Что английская сторона, не связанная никакими «невидимыми обстоятельствами», ценила время больше чем японская, связанная именно ими, видно не только из текста цитируемого письма Лэнсдоуна к Уайтхэду в Токио, но и из пометки на нем Эдуарда VII: «король считает весьма существенным, чтобы мы оказали Японии нашу сильную (hearty) поддержку во всех случаях, когда это возможно».

Получив, наконец, свои инструкции 25 сентября/8 октября, Гаяси приступил к переговорам, однако только неделю спустя — 16 октября нов. ст. Но и теперь он представил Лэнсдоуну проект договора только «в устной форме», как бы свое личное мнение, детали которого не входят в его инструкции. Это не помешало, конечно, японскому министру иностранных дел Комуре обнаружить нервность, когда обсуждение устного проекта Гаяси в английском кабинете несколько затянулось, и в конце второй недели 1 ноября нов. ст. он уже говорил Макдональду в Токио, что «если что-нибудь делать, то нужно делать быстро». Когда же Лэнсдоун представил (6 ноября нов. ст.) свои замечания на проект Гаяси, тут-то и явилась задержка уже с японской стороны. В объяснения по поводу этой задержки Комура вступил с Макдональдом только 25 ноября нов. ст., тянул их, и ответные замечания с японскими поправками к английским контр-замечаниям (от 6 ноября) были вручены Лэнсдоуну в Лондоне только 12 декабря.{203}

Только теперь и было приступлено вплотную уже к разработке самого текста союзного договора.
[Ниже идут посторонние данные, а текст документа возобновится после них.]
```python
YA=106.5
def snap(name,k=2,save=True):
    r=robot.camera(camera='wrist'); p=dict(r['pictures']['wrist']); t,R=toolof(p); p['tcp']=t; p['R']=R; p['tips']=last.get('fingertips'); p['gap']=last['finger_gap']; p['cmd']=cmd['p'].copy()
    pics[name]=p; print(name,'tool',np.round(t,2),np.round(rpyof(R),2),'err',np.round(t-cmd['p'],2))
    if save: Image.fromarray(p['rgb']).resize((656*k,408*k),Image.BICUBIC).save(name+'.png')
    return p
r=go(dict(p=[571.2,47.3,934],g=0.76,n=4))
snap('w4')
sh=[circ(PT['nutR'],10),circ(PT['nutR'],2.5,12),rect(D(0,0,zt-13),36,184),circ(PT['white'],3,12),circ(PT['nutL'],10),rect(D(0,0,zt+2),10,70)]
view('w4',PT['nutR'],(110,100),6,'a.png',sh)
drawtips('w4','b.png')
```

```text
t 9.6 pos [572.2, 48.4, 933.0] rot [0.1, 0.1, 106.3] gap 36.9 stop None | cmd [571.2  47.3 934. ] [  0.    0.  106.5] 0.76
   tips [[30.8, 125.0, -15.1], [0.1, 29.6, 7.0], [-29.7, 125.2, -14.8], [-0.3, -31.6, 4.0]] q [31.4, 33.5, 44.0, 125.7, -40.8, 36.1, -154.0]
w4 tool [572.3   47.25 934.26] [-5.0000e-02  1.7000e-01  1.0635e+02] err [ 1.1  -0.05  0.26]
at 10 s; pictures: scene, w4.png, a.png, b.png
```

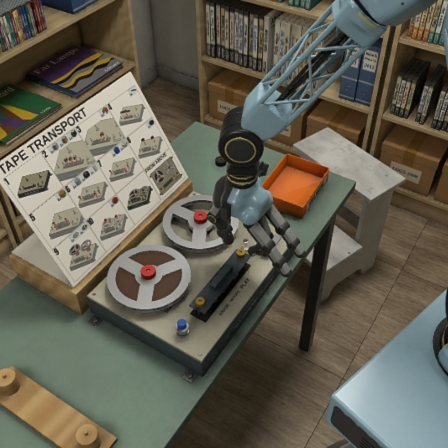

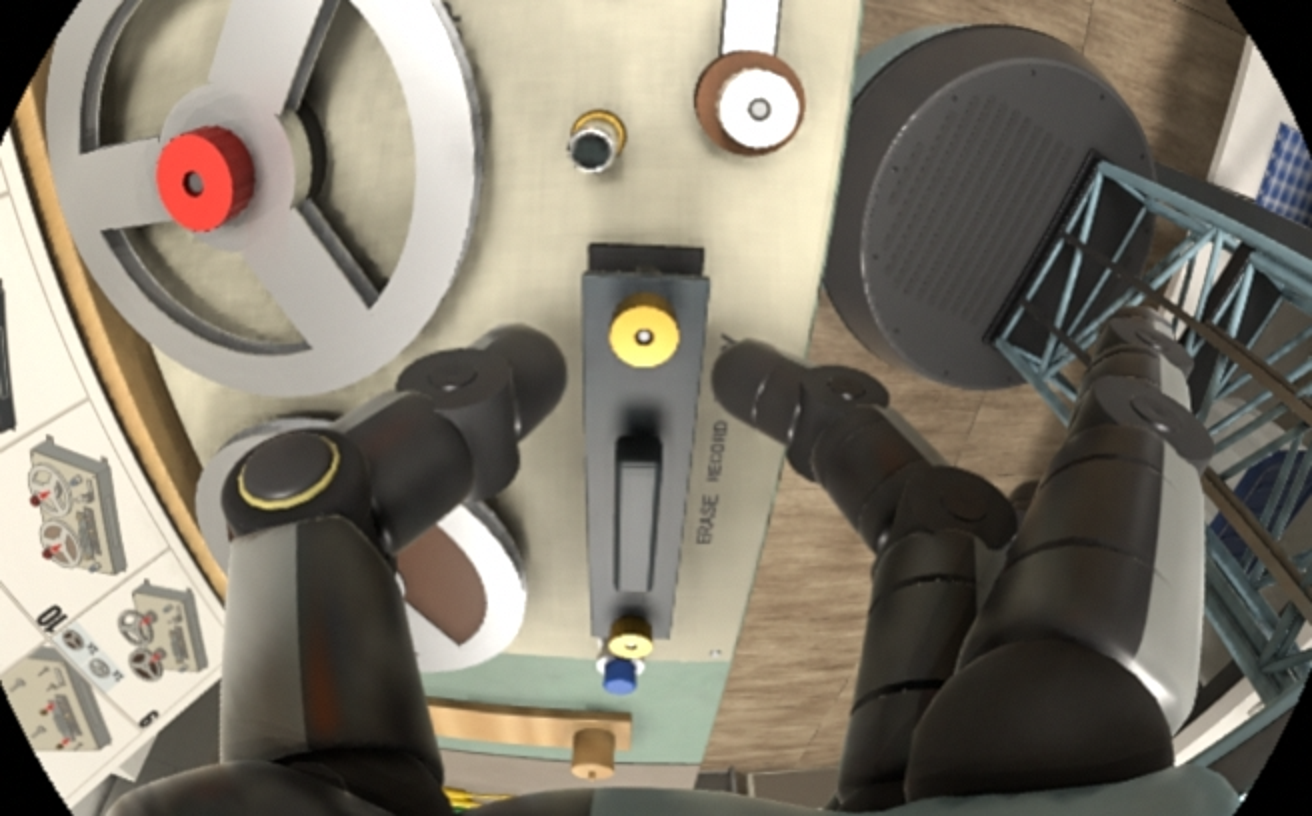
Это тоже, как увидим дальше, потребовало времени и усилий, чтобы преодолеть разногласия сторон. Но вопрос о подписании договора решен был в принципе именно теперь твердо. Более же чем месячная пауза в переговорах (6 ноября — 12 декабря [142] нов. ст.) была вызвана в Токио, как удостоверяют опубликованные теперь английские документы, разногласиями в Генро.{204} Вопрос о заключении английского договора висел эти 5 недель в воздухе оттого, что в Токио ждали результатов поездки Ито в Париж и в Петербург, которые должны были окончательно склонить Ито в пользу союза с Англией. Повидимому, беседы Ито с Делькассэ в Париже не имели в этом смысле какого-либо решающего значения. После отъезда Ито из Парижа, 21 ноября нов. ст. Комура, запрошенный Макдональдом о причинах задержки в переговорах, дал (25 ноября) объяснения явно несостоятельные: японское правительство де «не пришло к решению», ввиду болезни его, Комуры, и ввиду отъезда премьера и большинства министров из Токио на маневры и «ни в коем случае не было связано миссией Ито», как заподозрил Макдональд; а кроме того, это «такой новый шаг», что японское правительство хотело бы иметь больше времени для обсуждения. На это Макдональд естественно возразил, что маневры кончились еще 13 ноября, а сейчас 25-е, что сам же Комура торопил Англию всего только еще 1 ноября и что в Англии прекрасно знают, что «ни один серьезный шаг в Японии до сих пор не предпринимался без совещания с Ито». Так как на последнее замечание Макдональд не получил от Комуры никакой реплики, то у него сложилось твердое убеждение, что Ито держат в курсе всего происходящего в Токио и в Лондоне. Оно и вышло так, что Лэнсдоун успел получить из Петербурга от Чарльза Скотта сообщение о содержании переговоров с Ито в Париже и в Петербурге на день раньше (11 декабря), чем Гаяси в [143] Лондоне вручил ему, наконец, ответ на английские замечания (12 декабря). Иными словами, в Токио вопрос был разрешен не раньше, чем выполнена была миссия Ито в Петербурге.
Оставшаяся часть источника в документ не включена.